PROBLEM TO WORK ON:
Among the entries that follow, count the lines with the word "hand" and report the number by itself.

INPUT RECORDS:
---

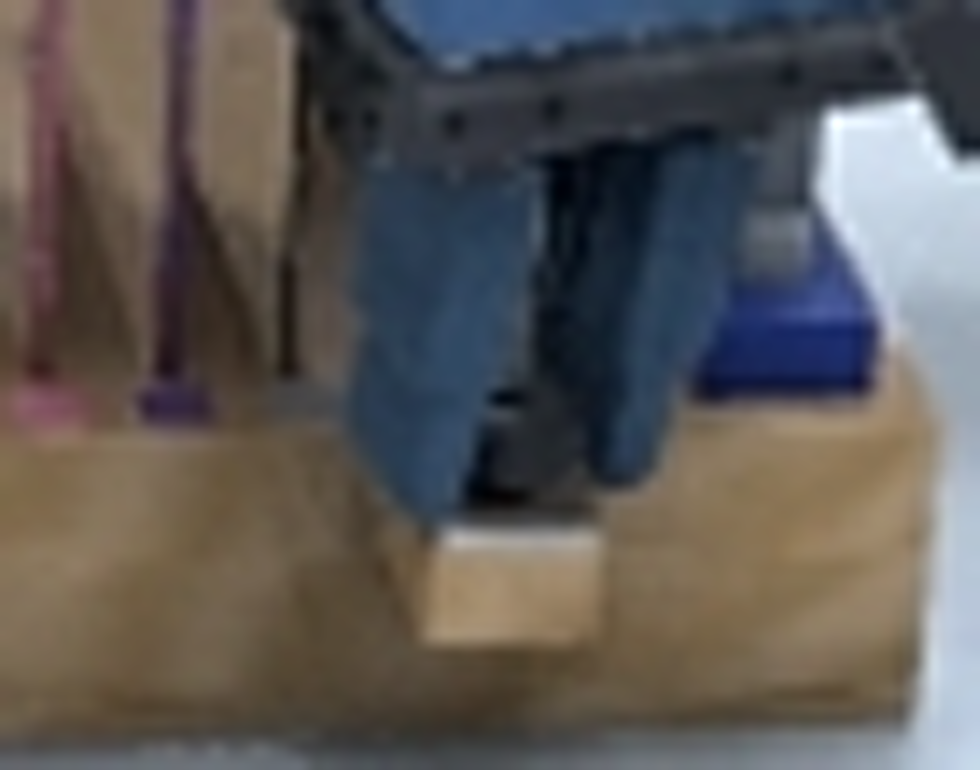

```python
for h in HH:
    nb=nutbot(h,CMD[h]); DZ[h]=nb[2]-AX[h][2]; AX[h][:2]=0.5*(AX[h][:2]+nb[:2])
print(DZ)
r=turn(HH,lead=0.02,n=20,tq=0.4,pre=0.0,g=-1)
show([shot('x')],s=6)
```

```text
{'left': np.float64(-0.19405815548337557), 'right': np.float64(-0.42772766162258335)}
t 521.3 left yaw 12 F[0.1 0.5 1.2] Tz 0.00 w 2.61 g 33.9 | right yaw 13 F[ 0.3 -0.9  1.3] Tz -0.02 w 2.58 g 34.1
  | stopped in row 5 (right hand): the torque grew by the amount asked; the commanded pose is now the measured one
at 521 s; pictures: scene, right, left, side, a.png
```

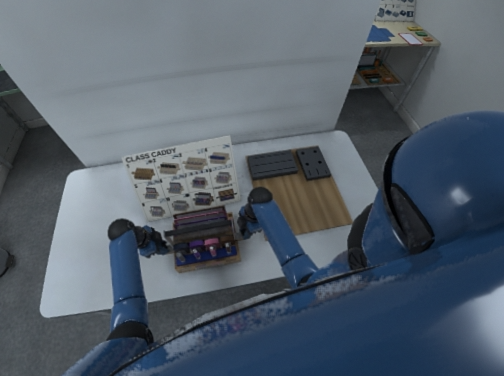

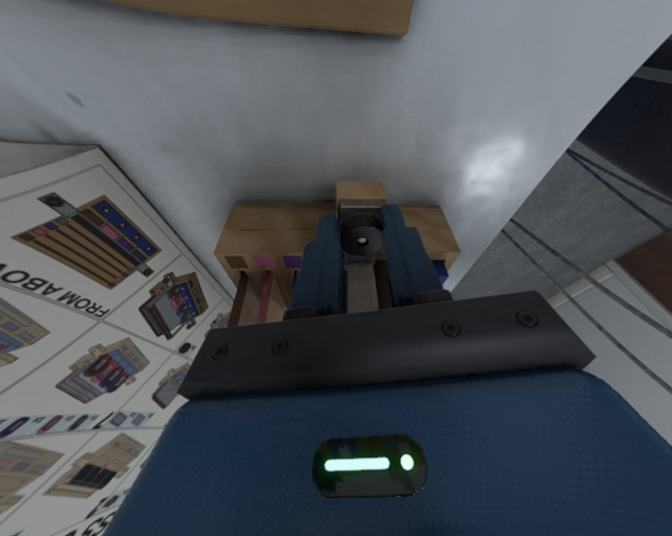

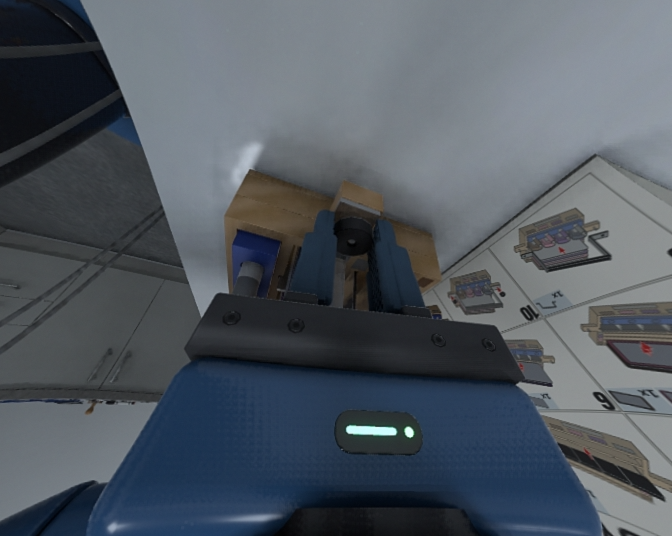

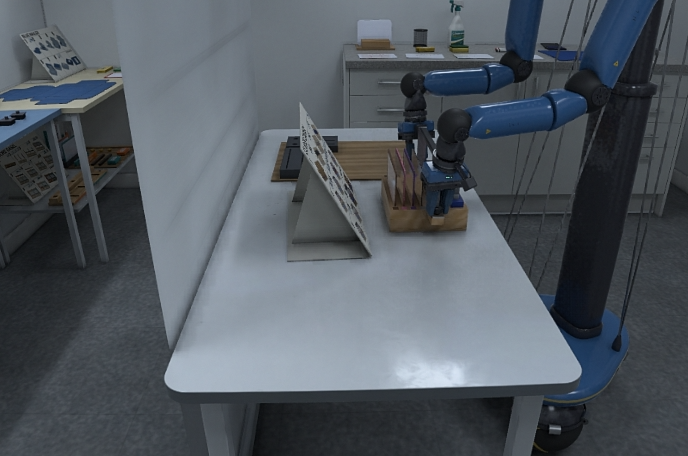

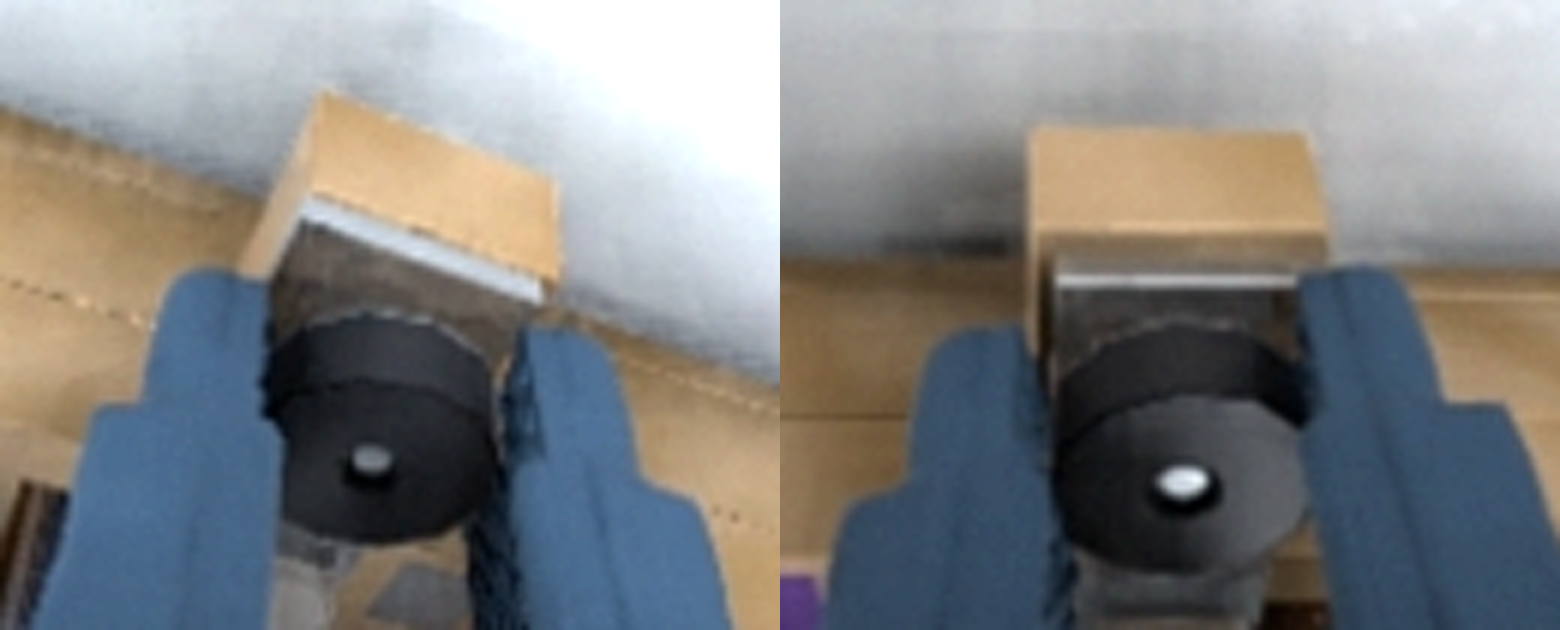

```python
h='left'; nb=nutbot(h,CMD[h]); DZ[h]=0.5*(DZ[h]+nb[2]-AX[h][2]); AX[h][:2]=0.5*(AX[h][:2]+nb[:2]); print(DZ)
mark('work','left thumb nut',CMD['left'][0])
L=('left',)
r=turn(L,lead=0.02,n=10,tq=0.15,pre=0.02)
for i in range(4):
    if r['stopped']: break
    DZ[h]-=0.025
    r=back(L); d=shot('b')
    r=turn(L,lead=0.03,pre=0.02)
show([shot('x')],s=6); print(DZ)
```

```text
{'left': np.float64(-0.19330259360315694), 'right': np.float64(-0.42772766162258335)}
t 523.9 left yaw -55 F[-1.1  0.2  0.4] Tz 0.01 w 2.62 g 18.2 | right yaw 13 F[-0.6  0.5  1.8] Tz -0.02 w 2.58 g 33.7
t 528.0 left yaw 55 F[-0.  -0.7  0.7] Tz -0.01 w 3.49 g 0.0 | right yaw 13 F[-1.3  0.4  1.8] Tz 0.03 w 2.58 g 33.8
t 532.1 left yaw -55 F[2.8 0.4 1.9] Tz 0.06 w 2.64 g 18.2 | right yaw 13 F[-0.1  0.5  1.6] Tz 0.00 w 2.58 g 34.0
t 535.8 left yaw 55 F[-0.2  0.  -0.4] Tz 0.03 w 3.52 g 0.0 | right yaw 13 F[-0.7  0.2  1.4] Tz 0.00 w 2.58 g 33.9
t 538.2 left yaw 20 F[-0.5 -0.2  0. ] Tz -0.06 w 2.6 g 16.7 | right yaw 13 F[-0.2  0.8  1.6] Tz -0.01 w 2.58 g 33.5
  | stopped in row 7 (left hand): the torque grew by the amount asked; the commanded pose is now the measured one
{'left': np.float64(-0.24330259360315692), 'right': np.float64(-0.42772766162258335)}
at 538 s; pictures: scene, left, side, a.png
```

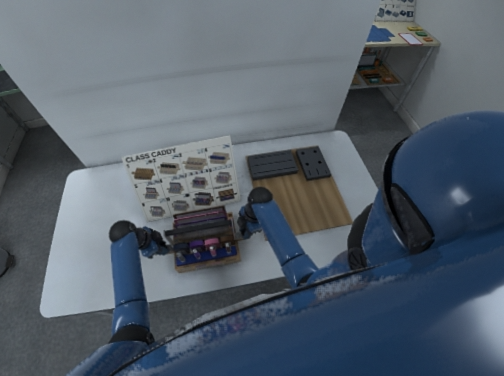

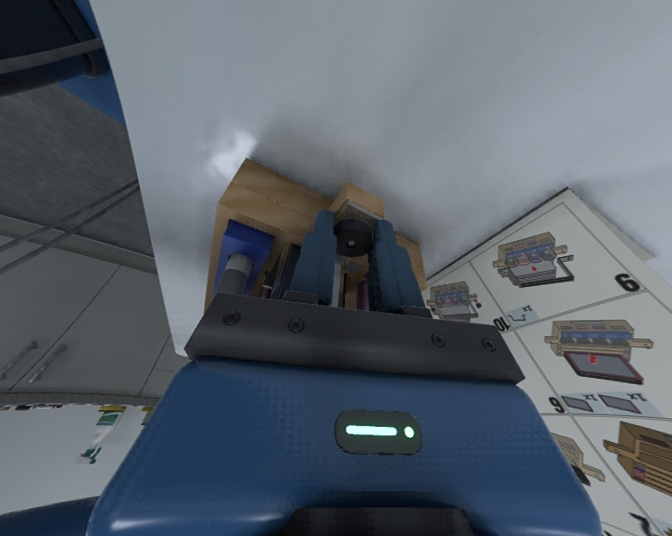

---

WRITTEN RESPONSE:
2